Barkeloo Cemetery

A view of the Barkeloo Cemetery in 1922 (Standard Union)

In the early 1800s  at least a dozen small burial grounds speckled the landscape of farms and estates across the six historical townships that came to form the modern borough of Brooklyn. These graveyards were set aside on homesteads of families that settled the area during the Dutch colonial period and later, and their owners tried to preserve them for descendants with covenants in wills and deeds that exempted them from property transfers. But as urban development encroached over the course of the 19th and 20th centuries and estates were broken up and sold off, most of these families—once prominent in local events and public life—disappeared from the area, as did their ancestral burial grounds. Today only one of these homestead burial grounds survives in Brooklyn—the tiny Barkeloo Cemetery in Bay Ridge.

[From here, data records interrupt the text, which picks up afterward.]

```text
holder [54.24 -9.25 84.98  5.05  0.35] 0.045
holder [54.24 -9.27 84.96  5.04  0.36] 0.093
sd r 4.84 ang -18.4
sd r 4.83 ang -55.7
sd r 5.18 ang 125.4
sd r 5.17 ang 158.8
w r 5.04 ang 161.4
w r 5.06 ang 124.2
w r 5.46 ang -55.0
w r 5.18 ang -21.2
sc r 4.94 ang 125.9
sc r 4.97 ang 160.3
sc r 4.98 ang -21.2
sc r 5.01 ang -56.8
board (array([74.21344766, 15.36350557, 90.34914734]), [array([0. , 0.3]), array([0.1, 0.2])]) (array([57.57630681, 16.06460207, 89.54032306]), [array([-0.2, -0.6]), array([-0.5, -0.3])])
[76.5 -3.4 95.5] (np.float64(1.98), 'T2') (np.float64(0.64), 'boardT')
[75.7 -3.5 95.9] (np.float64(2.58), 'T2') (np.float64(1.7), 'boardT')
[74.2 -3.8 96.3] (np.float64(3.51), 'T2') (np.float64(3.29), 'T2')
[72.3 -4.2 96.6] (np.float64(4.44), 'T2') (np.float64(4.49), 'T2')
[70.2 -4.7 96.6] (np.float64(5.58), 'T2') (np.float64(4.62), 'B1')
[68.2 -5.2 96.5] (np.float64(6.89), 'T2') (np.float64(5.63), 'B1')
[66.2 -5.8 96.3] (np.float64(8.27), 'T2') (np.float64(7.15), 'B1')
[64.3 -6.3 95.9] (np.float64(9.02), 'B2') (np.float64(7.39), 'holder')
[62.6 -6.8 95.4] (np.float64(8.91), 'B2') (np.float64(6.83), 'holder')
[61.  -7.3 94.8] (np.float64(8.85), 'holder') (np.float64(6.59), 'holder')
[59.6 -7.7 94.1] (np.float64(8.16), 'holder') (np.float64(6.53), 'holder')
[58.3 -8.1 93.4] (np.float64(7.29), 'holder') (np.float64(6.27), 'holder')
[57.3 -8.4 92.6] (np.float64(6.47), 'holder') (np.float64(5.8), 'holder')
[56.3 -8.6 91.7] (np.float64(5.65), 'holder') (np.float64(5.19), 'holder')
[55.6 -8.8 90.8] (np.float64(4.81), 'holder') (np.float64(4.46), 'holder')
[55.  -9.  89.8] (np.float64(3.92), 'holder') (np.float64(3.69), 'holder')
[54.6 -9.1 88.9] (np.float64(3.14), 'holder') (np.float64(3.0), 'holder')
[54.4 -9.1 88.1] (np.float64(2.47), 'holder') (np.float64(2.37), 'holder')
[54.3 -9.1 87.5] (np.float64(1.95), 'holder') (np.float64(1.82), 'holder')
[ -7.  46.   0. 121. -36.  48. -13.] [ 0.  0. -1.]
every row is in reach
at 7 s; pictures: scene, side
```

This detail from an 1811 map shows historic New Utrecht and Yellow Hook, where the Barkeloo homestead was located.

The Barkeloo family home stood on the Shore Road overlooking the Narrows and New York Bay, in the Yellow Hook section of the historic Town of New Utrecht. To the rear of the residence was the family burial plot, situated at what is now the corner of Narrows Avenue and MacKay Place. In the late 1700s and early 1800s, Jaques Barkeloo (1747-1813) occupied the farm with his first wife Catharine Suydam (1753-1788), his second wife Maria Bogert (1768-1841), and offspring from both marriages. Jaques Barkeloo was a prominent figure in New Utrecht, serving as Town Supervisor for several years.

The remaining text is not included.